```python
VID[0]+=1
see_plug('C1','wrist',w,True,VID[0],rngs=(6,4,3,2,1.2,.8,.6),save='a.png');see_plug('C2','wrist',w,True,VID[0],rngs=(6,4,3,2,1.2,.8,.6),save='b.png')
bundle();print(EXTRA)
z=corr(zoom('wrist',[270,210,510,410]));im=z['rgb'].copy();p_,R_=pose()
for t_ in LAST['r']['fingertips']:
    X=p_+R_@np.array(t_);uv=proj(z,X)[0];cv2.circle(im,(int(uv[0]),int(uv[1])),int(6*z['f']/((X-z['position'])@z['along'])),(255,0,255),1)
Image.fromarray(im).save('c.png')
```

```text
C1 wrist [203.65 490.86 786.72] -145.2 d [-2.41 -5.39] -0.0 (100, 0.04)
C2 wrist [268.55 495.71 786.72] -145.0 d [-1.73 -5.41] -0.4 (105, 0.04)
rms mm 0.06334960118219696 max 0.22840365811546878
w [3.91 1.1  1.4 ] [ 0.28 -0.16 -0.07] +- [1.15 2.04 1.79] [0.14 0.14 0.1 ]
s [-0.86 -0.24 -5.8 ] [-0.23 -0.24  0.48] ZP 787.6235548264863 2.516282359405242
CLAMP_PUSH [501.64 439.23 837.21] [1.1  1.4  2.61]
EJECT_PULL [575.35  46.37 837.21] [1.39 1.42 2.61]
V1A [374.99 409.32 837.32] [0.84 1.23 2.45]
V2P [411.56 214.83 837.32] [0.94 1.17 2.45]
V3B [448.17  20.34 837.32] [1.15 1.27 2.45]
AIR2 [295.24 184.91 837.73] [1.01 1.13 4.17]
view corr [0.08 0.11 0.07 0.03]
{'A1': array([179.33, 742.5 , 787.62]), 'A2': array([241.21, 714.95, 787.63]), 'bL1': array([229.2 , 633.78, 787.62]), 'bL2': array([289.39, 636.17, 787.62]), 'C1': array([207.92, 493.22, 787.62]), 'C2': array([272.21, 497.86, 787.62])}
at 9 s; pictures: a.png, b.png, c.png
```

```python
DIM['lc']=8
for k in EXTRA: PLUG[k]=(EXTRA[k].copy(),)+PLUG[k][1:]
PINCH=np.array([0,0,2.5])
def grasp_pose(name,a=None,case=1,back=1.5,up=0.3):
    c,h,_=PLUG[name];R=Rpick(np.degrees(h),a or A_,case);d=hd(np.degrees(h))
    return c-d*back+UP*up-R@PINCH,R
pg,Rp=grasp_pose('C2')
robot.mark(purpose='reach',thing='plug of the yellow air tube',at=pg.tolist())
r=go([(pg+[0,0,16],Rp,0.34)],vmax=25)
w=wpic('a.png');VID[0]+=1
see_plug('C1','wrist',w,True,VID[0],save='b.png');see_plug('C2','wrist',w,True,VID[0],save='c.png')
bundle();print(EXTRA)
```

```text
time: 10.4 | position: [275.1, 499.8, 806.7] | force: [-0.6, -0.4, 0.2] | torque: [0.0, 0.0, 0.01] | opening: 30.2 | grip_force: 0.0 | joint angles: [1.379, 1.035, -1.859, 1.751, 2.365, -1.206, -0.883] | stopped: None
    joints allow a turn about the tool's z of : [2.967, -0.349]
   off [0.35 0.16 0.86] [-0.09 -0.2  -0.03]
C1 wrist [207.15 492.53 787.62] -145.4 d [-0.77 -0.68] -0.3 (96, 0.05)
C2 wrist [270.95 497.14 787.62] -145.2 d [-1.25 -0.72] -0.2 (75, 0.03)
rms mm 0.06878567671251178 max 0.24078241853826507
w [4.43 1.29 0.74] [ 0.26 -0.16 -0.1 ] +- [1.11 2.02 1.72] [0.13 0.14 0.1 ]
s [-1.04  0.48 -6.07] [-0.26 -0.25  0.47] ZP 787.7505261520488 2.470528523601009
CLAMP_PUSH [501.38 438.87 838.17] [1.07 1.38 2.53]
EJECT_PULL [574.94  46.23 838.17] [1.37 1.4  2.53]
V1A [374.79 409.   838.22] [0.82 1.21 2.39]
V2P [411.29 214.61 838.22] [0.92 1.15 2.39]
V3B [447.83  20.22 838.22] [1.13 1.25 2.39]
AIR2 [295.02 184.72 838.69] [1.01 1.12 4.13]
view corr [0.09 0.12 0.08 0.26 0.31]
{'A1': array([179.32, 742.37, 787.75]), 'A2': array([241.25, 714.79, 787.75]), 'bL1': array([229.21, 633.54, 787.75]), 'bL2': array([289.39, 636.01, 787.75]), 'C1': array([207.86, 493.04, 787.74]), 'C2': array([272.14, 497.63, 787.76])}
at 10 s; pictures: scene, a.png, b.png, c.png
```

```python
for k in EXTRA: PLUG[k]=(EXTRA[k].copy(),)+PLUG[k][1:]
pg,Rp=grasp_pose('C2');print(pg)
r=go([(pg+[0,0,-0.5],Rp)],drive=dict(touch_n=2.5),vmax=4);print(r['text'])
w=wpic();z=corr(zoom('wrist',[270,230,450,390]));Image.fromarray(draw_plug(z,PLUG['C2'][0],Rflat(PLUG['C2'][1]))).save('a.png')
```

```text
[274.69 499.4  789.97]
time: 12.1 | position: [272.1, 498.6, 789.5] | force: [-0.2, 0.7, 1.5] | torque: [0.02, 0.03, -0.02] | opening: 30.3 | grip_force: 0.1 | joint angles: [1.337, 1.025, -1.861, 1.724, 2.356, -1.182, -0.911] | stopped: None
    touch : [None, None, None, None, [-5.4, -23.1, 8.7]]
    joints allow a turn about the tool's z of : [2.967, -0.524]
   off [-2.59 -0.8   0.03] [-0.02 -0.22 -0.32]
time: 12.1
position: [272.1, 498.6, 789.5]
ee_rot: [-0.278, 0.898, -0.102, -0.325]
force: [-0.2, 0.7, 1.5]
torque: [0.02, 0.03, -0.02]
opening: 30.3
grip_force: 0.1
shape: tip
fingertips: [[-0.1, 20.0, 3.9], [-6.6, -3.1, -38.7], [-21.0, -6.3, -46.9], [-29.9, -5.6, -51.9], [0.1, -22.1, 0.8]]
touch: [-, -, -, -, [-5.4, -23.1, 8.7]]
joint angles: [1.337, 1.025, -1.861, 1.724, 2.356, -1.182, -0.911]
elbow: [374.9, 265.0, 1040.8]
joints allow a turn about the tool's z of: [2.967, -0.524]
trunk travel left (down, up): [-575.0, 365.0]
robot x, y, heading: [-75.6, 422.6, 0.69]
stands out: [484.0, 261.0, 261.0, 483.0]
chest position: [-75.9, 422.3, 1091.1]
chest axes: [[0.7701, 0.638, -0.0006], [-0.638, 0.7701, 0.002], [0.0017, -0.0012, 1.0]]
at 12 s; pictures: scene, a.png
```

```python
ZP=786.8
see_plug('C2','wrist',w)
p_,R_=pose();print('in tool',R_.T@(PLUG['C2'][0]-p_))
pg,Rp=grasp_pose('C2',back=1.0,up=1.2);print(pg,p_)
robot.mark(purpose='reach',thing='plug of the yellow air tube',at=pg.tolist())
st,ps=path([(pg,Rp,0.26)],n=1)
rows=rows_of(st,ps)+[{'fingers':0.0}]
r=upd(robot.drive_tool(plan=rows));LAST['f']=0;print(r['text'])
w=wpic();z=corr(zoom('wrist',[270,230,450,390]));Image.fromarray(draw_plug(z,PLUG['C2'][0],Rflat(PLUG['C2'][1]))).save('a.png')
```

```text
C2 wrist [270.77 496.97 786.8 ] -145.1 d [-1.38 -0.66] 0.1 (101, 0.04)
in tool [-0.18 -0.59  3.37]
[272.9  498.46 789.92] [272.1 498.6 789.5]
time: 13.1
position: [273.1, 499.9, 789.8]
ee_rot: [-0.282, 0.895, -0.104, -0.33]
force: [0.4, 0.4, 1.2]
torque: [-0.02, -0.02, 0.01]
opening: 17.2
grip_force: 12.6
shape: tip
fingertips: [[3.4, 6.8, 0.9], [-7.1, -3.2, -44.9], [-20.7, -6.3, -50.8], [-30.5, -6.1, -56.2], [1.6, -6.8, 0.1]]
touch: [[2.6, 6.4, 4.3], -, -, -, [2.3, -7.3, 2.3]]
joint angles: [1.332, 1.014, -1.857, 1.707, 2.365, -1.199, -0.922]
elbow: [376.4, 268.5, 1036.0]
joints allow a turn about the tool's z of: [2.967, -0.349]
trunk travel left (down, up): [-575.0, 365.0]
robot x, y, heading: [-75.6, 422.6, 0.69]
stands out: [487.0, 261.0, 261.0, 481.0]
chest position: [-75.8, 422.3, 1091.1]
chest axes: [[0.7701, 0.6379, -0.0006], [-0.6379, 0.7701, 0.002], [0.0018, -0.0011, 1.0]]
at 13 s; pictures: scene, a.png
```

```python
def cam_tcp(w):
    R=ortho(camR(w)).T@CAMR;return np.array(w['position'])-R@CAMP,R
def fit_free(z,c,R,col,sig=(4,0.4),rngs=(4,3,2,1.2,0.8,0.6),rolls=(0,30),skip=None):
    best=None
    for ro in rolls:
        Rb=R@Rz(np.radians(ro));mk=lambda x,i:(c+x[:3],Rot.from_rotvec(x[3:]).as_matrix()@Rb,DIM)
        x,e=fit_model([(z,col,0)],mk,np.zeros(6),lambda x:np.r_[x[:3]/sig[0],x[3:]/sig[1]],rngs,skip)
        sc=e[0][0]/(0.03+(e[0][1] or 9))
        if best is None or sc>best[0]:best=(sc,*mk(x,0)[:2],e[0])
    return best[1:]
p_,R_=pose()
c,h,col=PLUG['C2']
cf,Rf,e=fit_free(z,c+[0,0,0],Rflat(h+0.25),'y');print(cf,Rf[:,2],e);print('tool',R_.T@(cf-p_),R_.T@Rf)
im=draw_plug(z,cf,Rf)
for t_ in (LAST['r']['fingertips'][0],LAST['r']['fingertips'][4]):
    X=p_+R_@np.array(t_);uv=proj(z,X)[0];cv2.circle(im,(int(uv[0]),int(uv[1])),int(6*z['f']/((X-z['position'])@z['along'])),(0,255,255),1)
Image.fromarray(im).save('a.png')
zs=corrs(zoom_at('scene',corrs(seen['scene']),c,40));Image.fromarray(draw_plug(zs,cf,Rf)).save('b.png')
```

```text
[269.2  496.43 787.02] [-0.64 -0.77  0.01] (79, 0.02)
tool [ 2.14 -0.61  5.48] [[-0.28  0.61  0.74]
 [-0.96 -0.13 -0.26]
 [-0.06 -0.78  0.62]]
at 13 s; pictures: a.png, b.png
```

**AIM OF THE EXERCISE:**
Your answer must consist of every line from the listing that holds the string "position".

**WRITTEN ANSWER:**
    X=p_+R_@np.array(t_);uv=proj(z,X)[0];cv2.circle(im,(int(uv[0]),int(uv[1])),int(6*z['f']/((X-z['position'])@z['along'])),(255,0,255),1)
time: 10.4 | position: [275.1, 499.8, 806.7] | force: [-0.6, -0.4, 0.2] | torque: [0.0, 0.0, 0.01] | opening: 30.2 | grip_force: 0.0 | joint angles: [1.379, 1.035, -1.859, 1.751, 2.365, -1.206, -0.883] | stopped: None
time: 12.1 | position: [272.1, 498.6, 789.5] | force: [-0.2, 0.7, 1.5] | torque: [0.02, 0.03, -0.02] | opening: 30.3 | grip_force: 0.1 | joint angles: [1.337, 1.025, -1.861, 1.724, 2.356, -1.182, -0.911] | stopped: None
position: [272.1, 498.6, 789.5]
chest position: [-75.9, 422.3, 1091.1]
position: [273.1, 499.9, 789.8]
chest position: [-75.8, 422.3, 1091.1]
    R=ortho(camR(w)).T@CAMR;return np.array(w['position'])-R@CAMP,R
    X=p_+R_@np.array(t_);uv=proj(z,X)[0];cv2.circle(im,(int(uv[0]),int(uv[1])),int(6*z['f']/((X-z['position'])@z['along'])),(0,255,255),1)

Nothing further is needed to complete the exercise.